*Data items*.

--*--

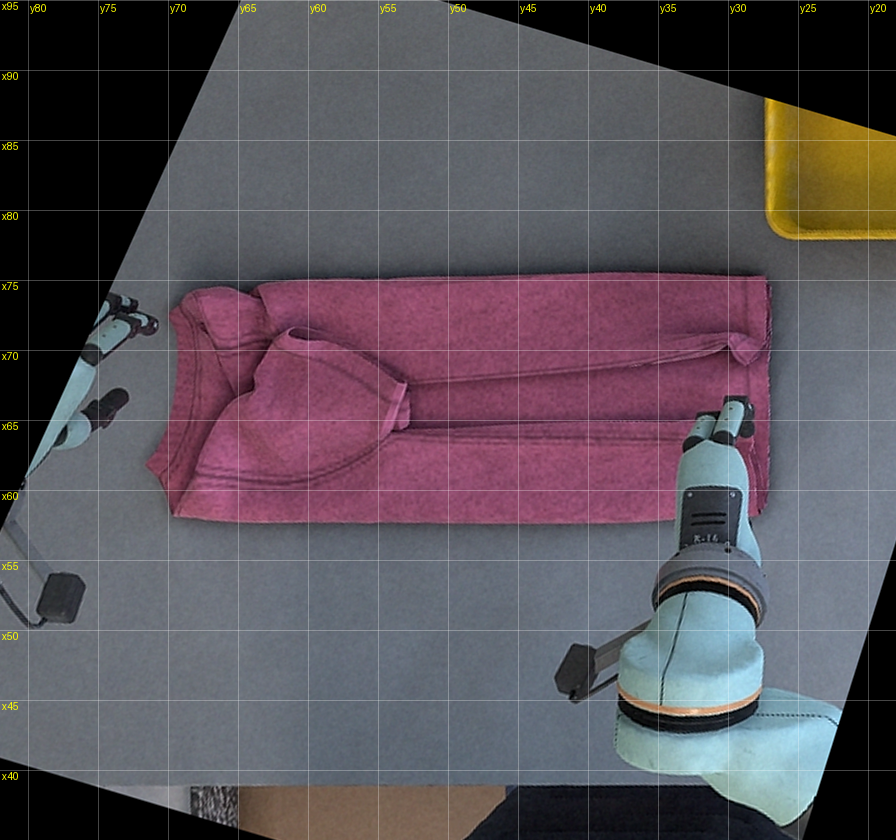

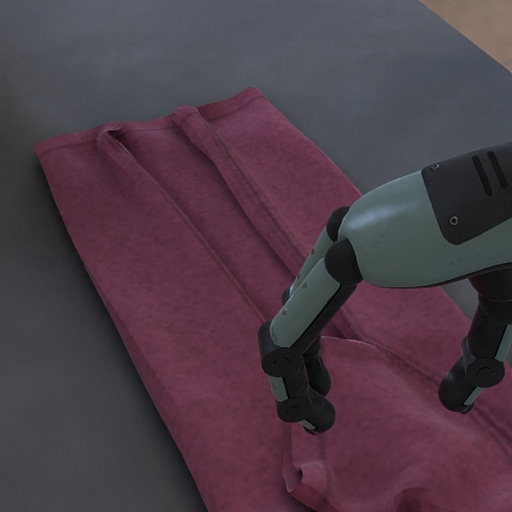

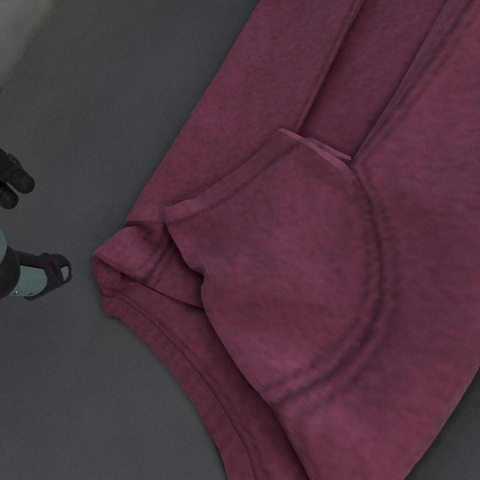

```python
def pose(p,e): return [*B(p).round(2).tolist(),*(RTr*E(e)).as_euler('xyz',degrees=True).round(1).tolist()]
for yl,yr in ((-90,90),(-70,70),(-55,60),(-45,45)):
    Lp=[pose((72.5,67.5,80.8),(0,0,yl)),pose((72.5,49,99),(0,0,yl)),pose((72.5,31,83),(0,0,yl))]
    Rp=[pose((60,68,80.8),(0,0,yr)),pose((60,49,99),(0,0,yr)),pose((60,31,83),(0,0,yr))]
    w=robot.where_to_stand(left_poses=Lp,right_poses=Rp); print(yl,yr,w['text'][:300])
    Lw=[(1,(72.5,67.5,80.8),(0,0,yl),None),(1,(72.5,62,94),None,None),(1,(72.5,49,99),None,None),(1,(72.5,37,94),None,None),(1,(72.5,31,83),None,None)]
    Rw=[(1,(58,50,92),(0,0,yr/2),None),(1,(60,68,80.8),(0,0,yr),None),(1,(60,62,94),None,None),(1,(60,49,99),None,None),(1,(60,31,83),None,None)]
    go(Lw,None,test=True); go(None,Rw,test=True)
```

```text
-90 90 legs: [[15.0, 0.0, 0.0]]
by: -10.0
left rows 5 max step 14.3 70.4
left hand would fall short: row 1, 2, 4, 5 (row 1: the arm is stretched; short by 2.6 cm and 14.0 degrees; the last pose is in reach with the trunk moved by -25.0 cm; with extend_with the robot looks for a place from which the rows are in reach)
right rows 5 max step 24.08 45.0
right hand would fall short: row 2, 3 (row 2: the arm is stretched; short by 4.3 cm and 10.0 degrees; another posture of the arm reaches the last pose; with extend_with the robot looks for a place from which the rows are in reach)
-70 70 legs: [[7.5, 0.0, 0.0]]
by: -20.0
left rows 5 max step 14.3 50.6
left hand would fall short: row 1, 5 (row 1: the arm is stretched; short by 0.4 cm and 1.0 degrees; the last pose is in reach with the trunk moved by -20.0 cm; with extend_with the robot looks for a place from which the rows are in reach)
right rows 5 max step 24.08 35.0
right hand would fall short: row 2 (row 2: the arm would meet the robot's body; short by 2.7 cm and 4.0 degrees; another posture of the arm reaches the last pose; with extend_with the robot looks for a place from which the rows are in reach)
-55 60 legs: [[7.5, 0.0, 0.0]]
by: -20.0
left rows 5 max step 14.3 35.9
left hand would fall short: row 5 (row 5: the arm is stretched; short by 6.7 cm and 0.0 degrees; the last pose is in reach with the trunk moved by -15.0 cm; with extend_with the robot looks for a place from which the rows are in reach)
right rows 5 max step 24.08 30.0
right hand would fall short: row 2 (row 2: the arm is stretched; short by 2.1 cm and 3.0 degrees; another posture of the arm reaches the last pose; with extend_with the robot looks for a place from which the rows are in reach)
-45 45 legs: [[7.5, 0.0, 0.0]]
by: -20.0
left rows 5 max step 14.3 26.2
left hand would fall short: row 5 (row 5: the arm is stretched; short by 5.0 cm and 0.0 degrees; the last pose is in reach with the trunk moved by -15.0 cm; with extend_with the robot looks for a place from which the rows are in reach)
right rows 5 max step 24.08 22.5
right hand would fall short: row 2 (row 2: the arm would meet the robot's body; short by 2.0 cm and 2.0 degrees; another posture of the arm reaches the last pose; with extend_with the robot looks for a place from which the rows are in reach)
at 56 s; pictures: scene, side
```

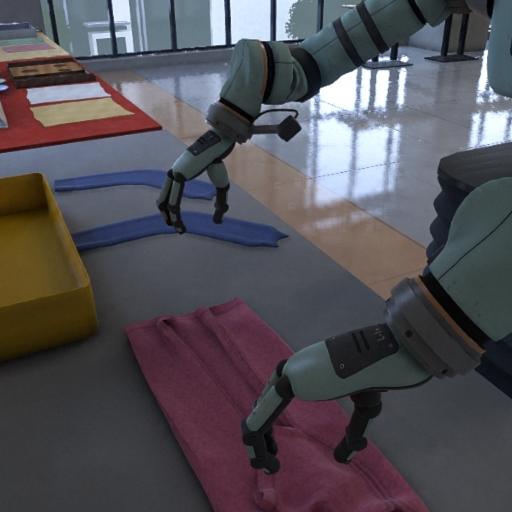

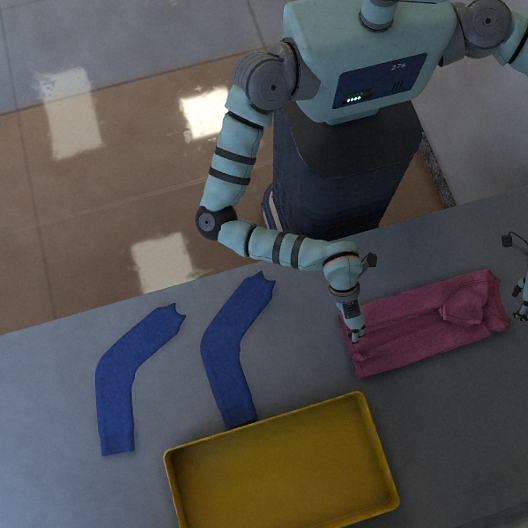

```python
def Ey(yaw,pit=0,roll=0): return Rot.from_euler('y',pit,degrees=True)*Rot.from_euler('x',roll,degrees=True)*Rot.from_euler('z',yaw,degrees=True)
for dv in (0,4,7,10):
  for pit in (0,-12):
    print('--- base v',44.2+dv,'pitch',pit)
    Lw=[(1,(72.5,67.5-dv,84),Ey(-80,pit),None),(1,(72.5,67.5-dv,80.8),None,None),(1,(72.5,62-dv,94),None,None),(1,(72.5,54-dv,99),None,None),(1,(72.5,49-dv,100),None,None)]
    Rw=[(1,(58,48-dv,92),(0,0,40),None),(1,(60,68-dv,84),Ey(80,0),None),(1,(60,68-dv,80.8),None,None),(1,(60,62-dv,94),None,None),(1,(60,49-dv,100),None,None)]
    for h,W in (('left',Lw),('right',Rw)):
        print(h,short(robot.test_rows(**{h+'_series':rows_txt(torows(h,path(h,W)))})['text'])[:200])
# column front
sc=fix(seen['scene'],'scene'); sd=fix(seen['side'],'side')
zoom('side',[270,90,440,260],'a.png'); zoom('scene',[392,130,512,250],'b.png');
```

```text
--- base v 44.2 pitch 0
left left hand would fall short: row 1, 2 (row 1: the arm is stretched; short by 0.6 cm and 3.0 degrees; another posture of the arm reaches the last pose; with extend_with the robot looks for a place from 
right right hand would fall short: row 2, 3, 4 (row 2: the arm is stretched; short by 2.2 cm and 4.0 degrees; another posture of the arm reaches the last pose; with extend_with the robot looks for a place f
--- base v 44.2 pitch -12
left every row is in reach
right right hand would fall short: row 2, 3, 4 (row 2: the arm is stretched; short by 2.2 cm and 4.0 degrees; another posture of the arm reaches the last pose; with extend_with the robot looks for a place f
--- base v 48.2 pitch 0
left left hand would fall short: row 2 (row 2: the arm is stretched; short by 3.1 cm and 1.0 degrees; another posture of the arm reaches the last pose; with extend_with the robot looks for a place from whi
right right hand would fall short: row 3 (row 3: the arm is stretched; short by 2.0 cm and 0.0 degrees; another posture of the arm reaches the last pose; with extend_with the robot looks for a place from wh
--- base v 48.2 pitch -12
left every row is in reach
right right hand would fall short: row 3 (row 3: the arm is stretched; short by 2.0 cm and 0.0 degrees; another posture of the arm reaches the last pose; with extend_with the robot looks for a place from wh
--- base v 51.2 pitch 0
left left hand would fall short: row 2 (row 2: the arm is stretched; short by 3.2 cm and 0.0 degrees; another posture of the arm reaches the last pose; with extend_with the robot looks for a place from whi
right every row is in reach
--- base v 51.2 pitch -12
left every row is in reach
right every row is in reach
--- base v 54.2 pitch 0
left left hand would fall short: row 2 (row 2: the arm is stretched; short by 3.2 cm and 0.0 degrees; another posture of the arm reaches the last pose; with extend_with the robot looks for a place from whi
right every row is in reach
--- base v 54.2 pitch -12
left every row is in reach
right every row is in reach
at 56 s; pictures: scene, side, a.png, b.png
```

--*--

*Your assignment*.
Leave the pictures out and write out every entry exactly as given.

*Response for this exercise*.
```python
def pose(p,e): return [*B(p).round(2).tolist(),*(RTr*E(e)).as_euler('xyz',degrees=True).round(1).tolist()]
for yl,yr in ((-90,90),(-70,70),(-55,60),(-45,45)):
    Lp=[pose((72.5,67.5,80.8),(0,0,yl)),pose((72.5,49,99),(0,0,yl)),pose((72.5,31,83),(0,0,yl))]
    Rp=[pose((60,68,80.8),(0,0,yr)),pose((60,49,99),(0,0,yr)),pose((60,31,83),(0,0,yr))]
    w=robot.where_to_stand(left_poses=Lp,right_poses=Rp); print(yl,yr,w['text'][:300])
    Lw=[(1,(72.5,67.5,80.8),(0,0,yl),None),(1,(72.5,62,94),None,None),(1,(72.5,49,99),None,None),(1,(72.5,37,94),None,None),(1,(72.5,31,83),None,None)]
    Rw=[(1,(58,50,92),(0,0,yr/2),None),(1,(60,68,80.8),(0,0,yr),None),(1,(60,62,94),None,None),(1,(60,49,99),None,None),(1,(60,31,83),None,None)]
    go(Lw,None,test=True); go(None,Rw,test=True)
```

```text
-90 90 legs: [[15.0, 0.0, 0.0]]
by: -10.0
left rows 5 max step 14.3 70.4
left hand would fall short: row 1, 2, 4, 5 (row 1: the arm is stretched; short by 2.6 cm and 14.0 degrees; the last pose is in reach with the trunk moved by -25.0 cm; with extend_with the robot looks for a place from which the rows are in reach)
right rows 5 max step 24.08 45.0
right hand would fall short: row 2, 3 (row 2: the arm is stretched; short by 4.3 cm and 10.0 degrees; another posture of the arm reaches the last pose; with extend_with the robot looks for a place from which the rows are in reach)
-70 70 legs: [[7.5, 0.0, 0.0]]
by: -20.0
left rows 5 max step 14.3 50.6
left hand would fall short: row 1, 5 (row 1: the arm is stretched; short by 0.4 cm and 1.0 degrees; the last pose is in reach with the trunk moved by -20.0 cm; with extend_with the robot looks for a place from which the rows are in reach)
right rows 5 max step 24.08 35.0
right hand would fall short: row 2 (row 2: the arm would meet the robot's body; short by 2.7 cm and 4.0 degrees; another posture of the arm reaches the last pose; with extend_with the robot looks for a place from which the rows are in reach)
-55 60 legs: [[7.5, 0.0, 0.0]]
by: -20.0
left rows 5 max step 14.3 35.9
left hand would fall short: row 5 (row 5: the arm is stretched; short by 6.7 cm and 0.0 degrees; the last pose is in reach with the trunk moved by -15.0 cm; with extend_with the robot looks for a place from which the rows are in reach)
right rows 5 max step 24.08 30.0
right hand would fall short: row 2 (row 2: the arm is stretched; short by 2.1 cm and 3.0 degrees; another posture of the arm reaches the last pose; with extend_with the robot looks for a place from which the rows are in reach)
-45 45 legs: [[7.5, 0.0, 0.0]]
by: -20.0
left rows 5 max step 14.3 26.2
left hand would fall short: row 5 (row 5: the arm is stretched; short by 5.0 cm and 0.0 degrees; the last pose is in reach with the trunk moved by -15.0 cm; with extend_with the robot looks for a place from which the rows are in reach)
right rows 5 max step 24.08 22.5
right hand would fall short: row 2 (row 2: the arm would meet the robot's body; short by 2.0 cm and 2.0 degrees; another posture of the arm reaches the last pose; with extend_with the robot looks for a place from which the rows are in reach)
at 56 s; pictures: scene, side
```



```python
def Ey(yaw,pit=0,roll=0): return Rot.from_euler('y',pit,degrees=True)*Rot.from_euler('x',roll,degrees=True)*Rot.from_euler('z',yaw,degrees=True)
for dv in (0,4,7,10):
  for pit in (0,-12):
    print('--- base v',44.2+dv,'pitch',pit)
    Lw=[(1,(72.5,67.5-dv,84),Ey(-80,pit),None),(1,(72.5,67.5-dv,80.8),None,None),(1,(72.5,62-dv,94),None,None),(1,(72.5,54-dv,99),None,None),(1,(72.5,49-dv,100),None,None)]
    Rw=[(1,(58,48-dv,92),(0,0,40),None),(1,(60,68-dv,84),Ey(80,0),None),(1,(60,68-dv,80.8),None,None),(1,(60,62-dv,94),None,None),(1,(60,49-dv,100),None,None)]
    for h,W in (('left',Lw),('right',Rw)):
        print(h,short(robot.test_rows(**{h+'_series':rows_txt(torows(h,path(h,W)))})['text'])[:200])
# column front
sc=fix(seen['scene'],'scene'); sd=fix(seen['side'],'side')
zoom('side',[270,90,440,260],'a.png'); zoom('scene',[392,130,512,250],'b.png');
```

```text
--- base v 44.2 pitch 0
left left hand would fall short: row 1, 2 (row 1: the arm is stretched; short by 0.6 cm and 3.0 degrees; another posture of the arm reaches the last pose; with extend_with the robot looks for a place from 
right right hand would fall short: row 2, 3, 4 (row 2: the arm is stretched; short by 2.2 cm and 4.0 degrees; another posture of the arm reaches the last pose; with extend_with the robot looks for a place f
--- base v 44.2 pitch -12
left every row is in reach
right right hand would fall short: row 2, 3, 4 (row 2: the arm is stretched; short by 2.2 cm and 4.0 degrees; another posture of the arm reaches the last pose; with extend_with the robot looks for a place f
--- base v 48.2 pitch 0
left left hand would fall short: row 2 (row 2: the arm is stretched; short by 3.1 cm and 1.0 degrees; another posture of the arm reaches the last pose; with extend_with the robot looks for a place from whi
right right hand would fall short: row 3 (row 3: the arm is stretched; short by 2.0 cm and 0.0 degrees; another posture of the arm reaches the last pose; with extend_with the robot looks for a place from wh
--- base v 48.2 pitch -12
left every row is in reach
right right hand would fall short: row 3 (row 3: the arm is stretched; short by 2.0 cm and 0.0 degrees; another posture of the arm reaches the last pose; with extend_with the robot looks for a place from wh
--- base v 51.2 pitch 0
left left hand would fall short: row 2 (row 2: the arm is stretched; short by 3.2 cm and 0.0 degrees; another posture of the arm reaches the last pose; with extend_with the robot looks for a place from whi
right every row is in reach
--- base v 51.2 pitch -12
left every row is in reach
right every row is in reach
--- base v 54.2 pitch 0
left left hand would fall short: row 2 (row 2: the arm is stretched; short by 3.2 cm and 0.0 degrees; another posture of the arm reaches the last pose; with extend_with the robot looks for a place from whi
right every row is in reach
--- base v 54.2 pitch -12
left every row is in reach
right every row is in reach
at 56 s; pictures: scene, side, a.png, b.png
```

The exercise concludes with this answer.